Battery thermal management technology

    Thermal management is a process in which batteries and other components use heating or cooling methods to regulate and control the temperature and temperature difference of the target object. The basic principles involved in thermal management include heat conduction, convective heat transfer, or thermal radiation, all of which involve temperature differences. Therefore, the process of thermal management requires energy consumption to create a temperature difference between the target object and the external environment. Its application scenarios are very diverse, and it has been widely applied in industries such as industry, communication, consumer electronics, servers, energy storage, new energy vehicles, etc. It has a very positive effect on the normal and stable operation of related equipment or electronic components. With the rapid development of related industries, the thermal management industry will also be increasingly valued.

The importance of thermal management:

    1. Thermal management can prevent overheating and system failures. With the rapid development of thermal management related application scenarios, the functions of related equipment increase, and the operation of components accumulates a large amount of heat. Excessive heat accumulation can lead to damage to electronic components, decreased equipment performance, and even the collapse of the entire system. By implementing reasonable thermal management measures, heat can be effectively dissipated, ensuring that the system operates within the appropriate temperature range and improving system reliability.
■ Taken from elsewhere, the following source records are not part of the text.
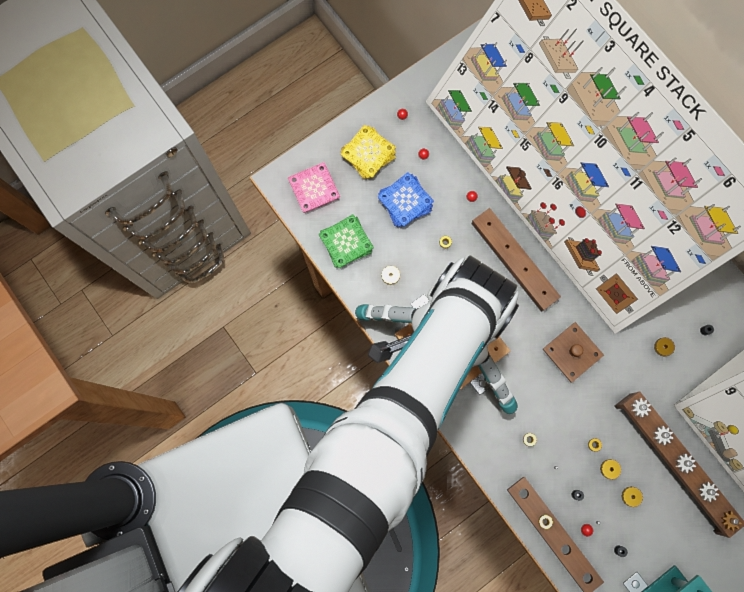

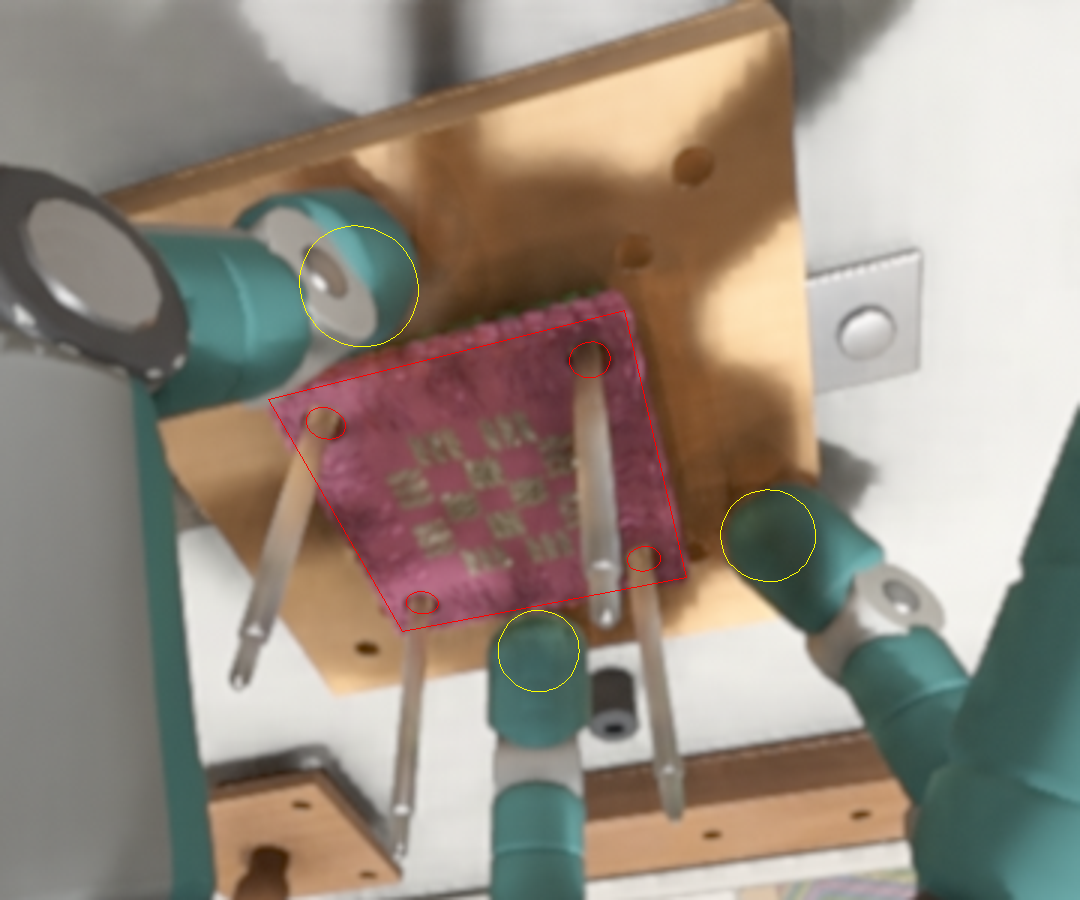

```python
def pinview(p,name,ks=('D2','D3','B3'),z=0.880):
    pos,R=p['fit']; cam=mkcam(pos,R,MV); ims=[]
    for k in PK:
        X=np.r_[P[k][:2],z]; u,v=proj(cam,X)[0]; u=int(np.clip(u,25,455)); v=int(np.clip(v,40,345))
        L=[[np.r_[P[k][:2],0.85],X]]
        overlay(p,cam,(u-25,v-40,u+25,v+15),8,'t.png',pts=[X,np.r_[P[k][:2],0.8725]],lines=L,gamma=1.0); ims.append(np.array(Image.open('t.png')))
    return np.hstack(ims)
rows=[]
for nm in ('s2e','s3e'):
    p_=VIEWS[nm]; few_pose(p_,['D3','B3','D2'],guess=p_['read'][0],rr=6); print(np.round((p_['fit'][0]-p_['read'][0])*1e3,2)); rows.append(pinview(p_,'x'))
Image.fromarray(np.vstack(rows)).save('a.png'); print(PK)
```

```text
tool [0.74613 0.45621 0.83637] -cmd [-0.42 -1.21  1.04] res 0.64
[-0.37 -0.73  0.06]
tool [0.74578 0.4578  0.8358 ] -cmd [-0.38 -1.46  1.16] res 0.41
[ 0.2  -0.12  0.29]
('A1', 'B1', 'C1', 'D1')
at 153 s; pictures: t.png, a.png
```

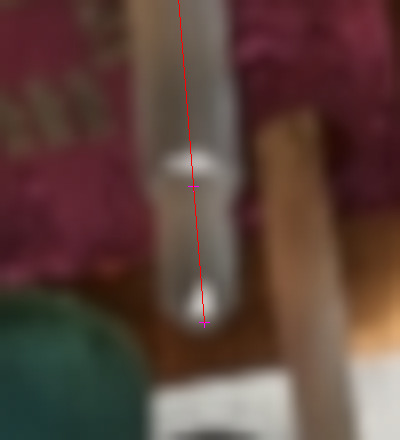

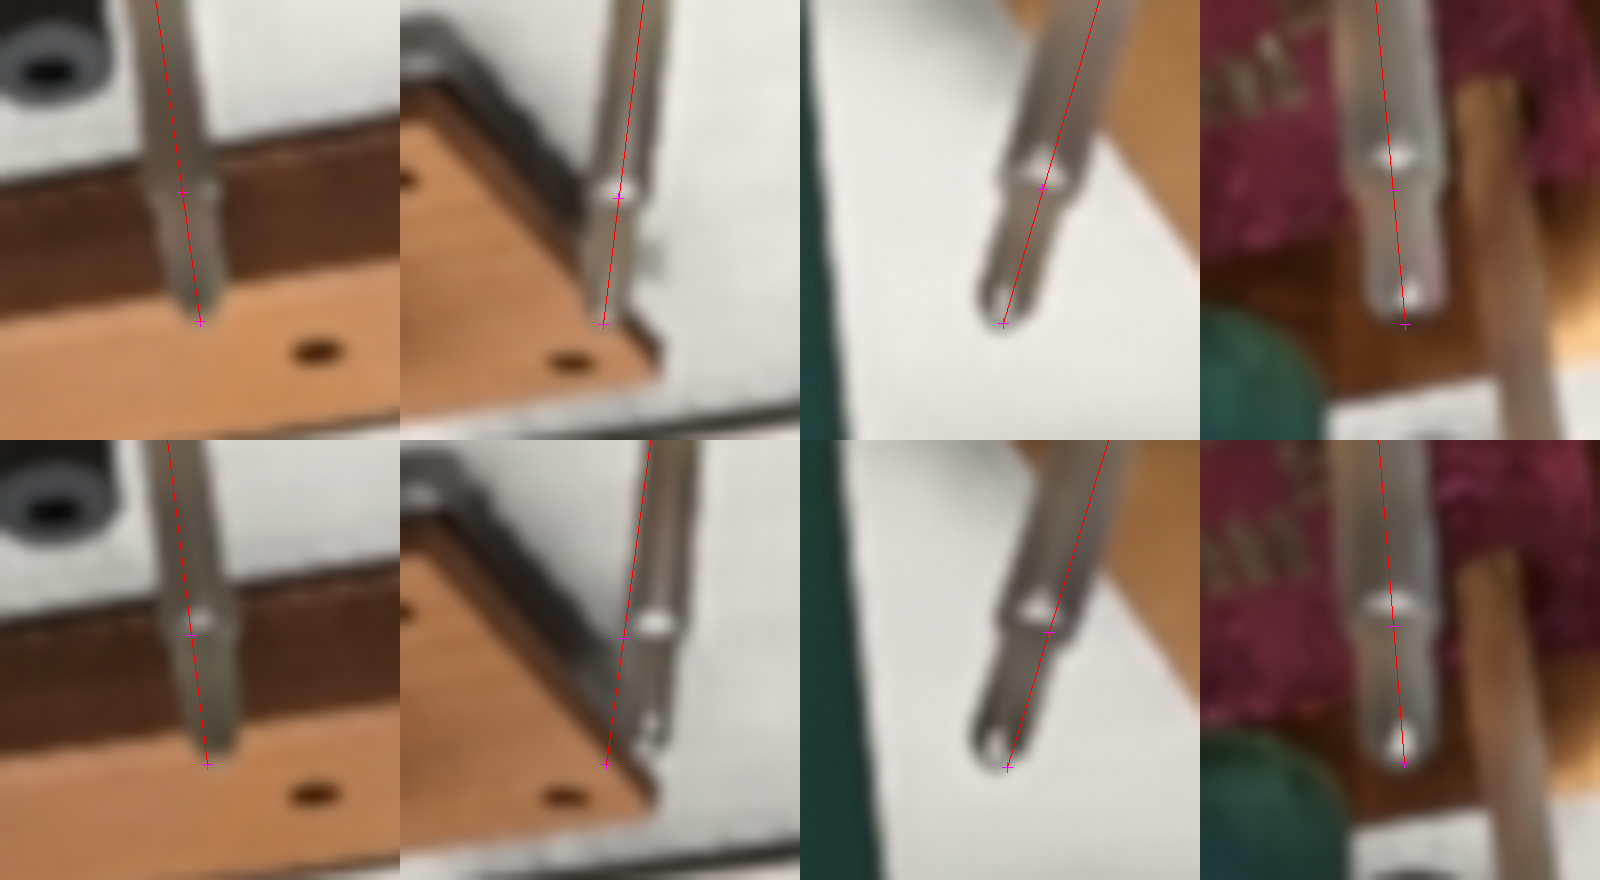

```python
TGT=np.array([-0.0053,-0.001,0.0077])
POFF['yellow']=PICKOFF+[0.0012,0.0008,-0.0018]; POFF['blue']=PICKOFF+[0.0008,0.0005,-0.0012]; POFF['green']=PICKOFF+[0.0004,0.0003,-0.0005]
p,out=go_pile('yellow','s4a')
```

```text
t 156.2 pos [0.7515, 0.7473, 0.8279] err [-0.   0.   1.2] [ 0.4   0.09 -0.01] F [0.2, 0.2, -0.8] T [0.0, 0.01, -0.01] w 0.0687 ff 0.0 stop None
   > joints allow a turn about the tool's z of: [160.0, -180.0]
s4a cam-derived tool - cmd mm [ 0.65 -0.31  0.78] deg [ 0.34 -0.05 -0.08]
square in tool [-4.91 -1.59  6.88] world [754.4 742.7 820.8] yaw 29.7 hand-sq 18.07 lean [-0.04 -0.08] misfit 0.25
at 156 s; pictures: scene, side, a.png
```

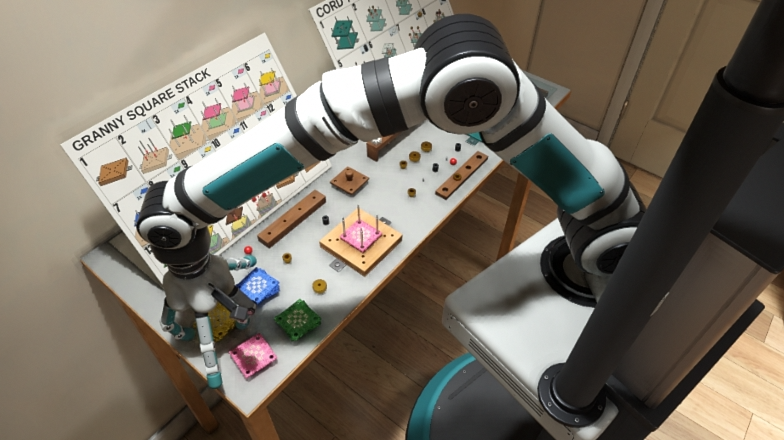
2. Through thermal management, the performance and service life of equipment can be greatly enhanced. Taking the commonly used mobile phones as an example, due to the compact arrangement of the internal structure of the phones, there are hardly any gaps between various electronic components. If the heat from the battery and processor cannot be discharged in a timely manner, it will affect the various temperatures of other components, thereby disrupting the coordinated work of various hardware, not only affecting device performance but also affecting the lifespan of the phone.

3. From the perspective of the necessity of safety. Thermal management systems are indispensable in related industries. Taking the energy storage industry as an example, as the scale of energy storage stations increases and the number and power of batteries increase, a large amount of heat will accumulate during operation. If effective and timely heat dissipation is not achieved, it will lead to serious consequences of thermal runaway. Therefore, effective thermal management is of great significance for safety.

4. Thermal management can improve energy utilization efficiency. In new energy vehicles, high or low working environments can affect battery performance, thereby affecting the range of new energy vehicles. Through reasonable and effective thermal management strategies, the working temperature can be maintained at a reasonable temperature, energy consumption can be reduced, and operating costs can be reduced.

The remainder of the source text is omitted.